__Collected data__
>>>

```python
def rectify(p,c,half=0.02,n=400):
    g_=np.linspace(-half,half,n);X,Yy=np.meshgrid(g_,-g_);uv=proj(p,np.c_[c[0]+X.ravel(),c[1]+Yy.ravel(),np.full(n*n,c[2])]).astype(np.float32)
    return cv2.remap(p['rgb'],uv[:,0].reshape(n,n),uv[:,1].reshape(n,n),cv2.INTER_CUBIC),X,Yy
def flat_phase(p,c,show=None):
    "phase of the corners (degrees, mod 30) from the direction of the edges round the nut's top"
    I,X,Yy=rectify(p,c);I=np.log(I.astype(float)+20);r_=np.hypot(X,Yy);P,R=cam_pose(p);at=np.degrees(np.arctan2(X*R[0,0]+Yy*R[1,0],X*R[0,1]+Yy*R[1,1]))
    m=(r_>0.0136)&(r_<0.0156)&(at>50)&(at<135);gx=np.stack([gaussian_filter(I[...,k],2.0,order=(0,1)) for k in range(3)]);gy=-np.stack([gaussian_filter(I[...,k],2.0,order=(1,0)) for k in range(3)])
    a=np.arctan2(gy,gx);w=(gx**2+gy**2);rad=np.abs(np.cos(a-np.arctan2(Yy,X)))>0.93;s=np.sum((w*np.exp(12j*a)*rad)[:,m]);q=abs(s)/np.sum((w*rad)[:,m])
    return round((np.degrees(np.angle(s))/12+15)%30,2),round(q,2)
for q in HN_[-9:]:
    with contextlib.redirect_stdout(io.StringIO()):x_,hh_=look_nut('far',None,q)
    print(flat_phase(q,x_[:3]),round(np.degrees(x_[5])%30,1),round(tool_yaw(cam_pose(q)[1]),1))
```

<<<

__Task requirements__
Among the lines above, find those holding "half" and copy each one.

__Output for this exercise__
def rectify(p,c,half=0.02,n=400):
    g_=np.linspace(-half,half,n);X,Yy=np.meshgrid(g_,-g_);uv=proj(p,np.c_[c[0]+X.ravel(),c[1]+Yy.ravel(),np.full(n*n,c[2])]).astype(np.float32)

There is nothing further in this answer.